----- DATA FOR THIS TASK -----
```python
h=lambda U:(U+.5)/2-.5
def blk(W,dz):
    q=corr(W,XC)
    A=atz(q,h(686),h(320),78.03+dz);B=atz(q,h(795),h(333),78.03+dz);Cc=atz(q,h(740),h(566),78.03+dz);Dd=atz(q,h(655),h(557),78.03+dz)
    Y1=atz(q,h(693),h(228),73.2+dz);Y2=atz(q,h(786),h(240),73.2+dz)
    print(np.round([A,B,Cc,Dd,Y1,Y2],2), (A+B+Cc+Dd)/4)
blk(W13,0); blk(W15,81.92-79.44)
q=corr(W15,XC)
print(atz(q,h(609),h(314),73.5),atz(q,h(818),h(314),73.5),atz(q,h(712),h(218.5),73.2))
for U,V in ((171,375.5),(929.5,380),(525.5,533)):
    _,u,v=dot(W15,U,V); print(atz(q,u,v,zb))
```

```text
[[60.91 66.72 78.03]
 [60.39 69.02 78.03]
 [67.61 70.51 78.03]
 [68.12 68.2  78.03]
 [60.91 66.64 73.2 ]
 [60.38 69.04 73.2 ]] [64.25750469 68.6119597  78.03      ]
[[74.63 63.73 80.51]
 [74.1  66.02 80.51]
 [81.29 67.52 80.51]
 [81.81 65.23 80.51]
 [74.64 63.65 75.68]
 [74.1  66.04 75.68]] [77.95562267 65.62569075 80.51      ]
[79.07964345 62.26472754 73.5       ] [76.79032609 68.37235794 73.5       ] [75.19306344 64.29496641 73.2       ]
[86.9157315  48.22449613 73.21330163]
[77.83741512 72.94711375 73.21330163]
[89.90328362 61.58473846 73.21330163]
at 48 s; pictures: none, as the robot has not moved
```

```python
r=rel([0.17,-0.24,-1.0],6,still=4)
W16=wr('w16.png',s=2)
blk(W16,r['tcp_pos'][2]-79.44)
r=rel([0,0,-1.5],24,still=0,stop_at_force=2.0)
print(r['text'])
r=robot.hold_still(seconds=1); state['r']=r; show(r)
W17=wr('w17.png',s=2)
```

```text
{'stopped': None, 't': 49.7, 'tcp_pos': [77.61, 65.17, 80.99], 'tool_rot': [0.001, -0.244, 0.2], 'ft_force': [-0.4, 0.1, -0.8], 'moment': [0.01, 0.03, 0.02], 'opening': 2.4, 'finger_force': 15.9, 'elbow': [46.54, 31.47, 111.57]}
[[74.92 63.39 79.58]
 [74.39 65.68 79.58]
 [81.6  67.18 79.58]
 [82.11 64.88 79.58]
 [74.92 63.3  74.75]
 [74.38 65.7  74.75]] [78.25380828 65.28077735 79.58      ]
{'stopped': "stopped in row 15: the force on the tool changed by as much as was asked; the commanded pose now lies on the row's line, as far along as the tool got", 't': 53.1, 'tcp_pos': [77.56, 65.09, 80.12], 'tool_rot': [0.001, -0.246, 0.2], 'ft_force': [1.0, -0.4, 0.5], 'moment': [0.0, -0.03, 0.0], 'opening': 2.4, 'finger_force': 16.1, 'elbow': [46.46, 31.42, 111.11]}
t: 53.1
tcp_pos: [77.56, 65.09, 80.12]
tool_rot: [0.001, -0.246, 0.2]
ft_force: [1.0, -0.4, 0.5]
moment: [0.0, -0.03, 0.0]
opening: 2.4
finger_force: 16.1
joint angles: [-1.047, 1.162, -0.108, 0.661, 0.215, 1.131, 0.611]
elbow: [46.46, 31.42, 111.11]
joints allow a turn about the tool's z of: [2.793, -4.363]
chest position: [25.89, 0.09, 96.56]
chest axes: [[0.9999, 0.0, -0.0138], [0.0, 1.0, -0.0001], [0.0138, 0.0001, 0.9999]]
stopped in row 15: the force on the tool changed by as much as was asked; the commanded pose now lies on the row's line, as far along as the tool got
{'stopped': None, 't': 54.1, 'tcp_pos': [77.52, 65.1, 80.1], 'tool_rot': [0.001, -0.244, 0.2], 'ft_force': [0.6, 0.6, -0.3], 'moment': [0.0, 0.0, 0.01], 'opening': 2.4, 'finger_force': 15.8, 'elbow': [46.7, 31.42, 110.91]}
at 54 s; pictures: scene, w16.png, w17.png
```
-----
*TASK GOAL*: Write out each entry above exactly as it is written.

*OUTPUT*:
```python
h=lambda U:(U+.5)/2-.5
def blk(W,dz):
    q=corr(W,XC)
    A=atz(q,h(686),h(320),78.03+dz);B=atz(q,h(795),h(333),78.03+dz);Cc=atz(q,h(740),h(566),78.03+dz);Dd=atz(q,h(655),h(557),78.03+dz)
    Y1=atz(q,h(693),h(228),73.2+dz);Y2=atz(q,h(786),h(240),73.2+dz)
    print(np.round([A,B,Cc,Dd,Y1,Y2],2), (A+B+Cc+Dd)/4)
blk(W13,0); blk(W15,81.92-79.44)
q=corr(W15,XC)
print(atz(q,h(609),h(314),73.5),atz(q,h(818),h(314),73.5),atz(q,h(712),h(218.5),73.2))
for U,V in ((171,375.5),(929.5,380),(525.5,533)):
    _,u,v=dot(W15,U,V); print(atz(q,u,v,zb))
```

```text
[[60.91 66.72 78.03]
 [60.39 69.02 78.03]
 [67.61 70.51 78.03]
 [68.12 68.2  78.03]
 [60.91 66.64 73.2 ]
 [60.38 69.04 73.2 ]] [64.25750469 68.6119597  78.03      ]
[[74.63 63.73 80.51]
 [74.1  66.02 80.51]
 [81.29 67.52 80.51]
 [81.81 65.23 80.51]
 [74.64 63.65 75.68]
 [74.1  66.04 75.68]] [77.95562267 65.62569075 80.51      ]
[79.07964345 62.26472754 73.5       ] [76.79032609 68.37235794 73.5       ] [75.19306344 64.29496641 73.2       ]
[86.9157315  48.22449613 73.21330163]
[77.83741512 72.94711375 73.21330163]
[89.90328362 61.58473846 73.21330163]
at 48 s; pictures: none, as the robot has not moved
```

```python
r=rel([0.17,-0.24,-1.0],6,still=4)
W16=wr('w16.png',s=2)
blk(W16,r['tcp_pos'][2]-79.44)
r=rel([0,0,-1.5],24,still=0,stop_at_force=2.0)
print(r['text'])
r=robot.hold_still(seconds=1); state['r']=r; show(r)
W17=wr('w17.png',s=2)
```

```text
{'stopped': None, 't': 49.7, 'tcp_pos': [77.61, 65.17, 80.99], 'tool_rot': [0.001, -0.244, 0.2], 'ft_force': [-0.4, 0.1, -0.8], 'moment': [0.01, 0.03, 0.02], 'opening': 2.4, 'finger_force': 15.9, 'elbow': [46.54, 31.47, 111.57]}
[[74.92 63.39 79.58]
 [74.39 65.68 79.58]
 [81.6  67.18 79.58]
 [82.11 64.88 79.58]
 [74.92 63.3  74.75]
 [74.38 65.7  74.75]] [78.25380828 65.28077735 79.58      ]
{'stopped': "stopped in row 15: the force on the tool changed by as much as was asked; the commanded pose now lies on the row's line, as far along as the tool got", 't': 53.1, 'tcp_pos': [77.56, 65.09, 80.12], 'tool_rot': [0.001, -0.246, 0.2], 'ft_force': [1.0, -0.4, 0.5], 'moment': [0.0, -0.03, 0.0], 'opening': 2.4, 'finger_force': 16.1, 'elbow': [46.46, 31.42, 111.11]}
t: 53.1
tcp_pos: [77.56, 65.09, 80.12]
tool_rot: [0.001, -0.246, 0.2]
ft_force: [1.0, -0.4, 0.5]
moment: [0.0, -0.03, 0.0]
opening: 2.4
finger_force: 16.1
joint angles: [-1.047, 1.162, -0.108, 0.661, 0.215, 1.131, 0.611]
elbow: [46.46, 31.42, 111.11]
joints allow a turn about the tool's z of: [2.793, -4.363]
chest position: [25.89, 0.09, 96.56]
chest axes: [[0.9999, 0.0, -0.0138], [0.0, 1.0, -0.0001], [0.0138, 0.0001, 0.9999]]
stopped in row 15: the force on the tool changed by as much as was asked; the commanded pose now lies on the row's line, as far along as the tool got
{'stopped': None, 't': 54.1, 'tcp_pos': [77.52, 65.1, 80.1], 'tool_rot': [0.001, -0.244, 0.2], 'ft_force': [0.6, 0.6, -0.3], 'moment': [0.0, 0.0, 0.01], 'opening': 2.4, 'finger_force': 15.8, 'elbow': [46.7, 31.42, 110.91]}
at 54 s; pictures: scene, w16.png, w17.png
```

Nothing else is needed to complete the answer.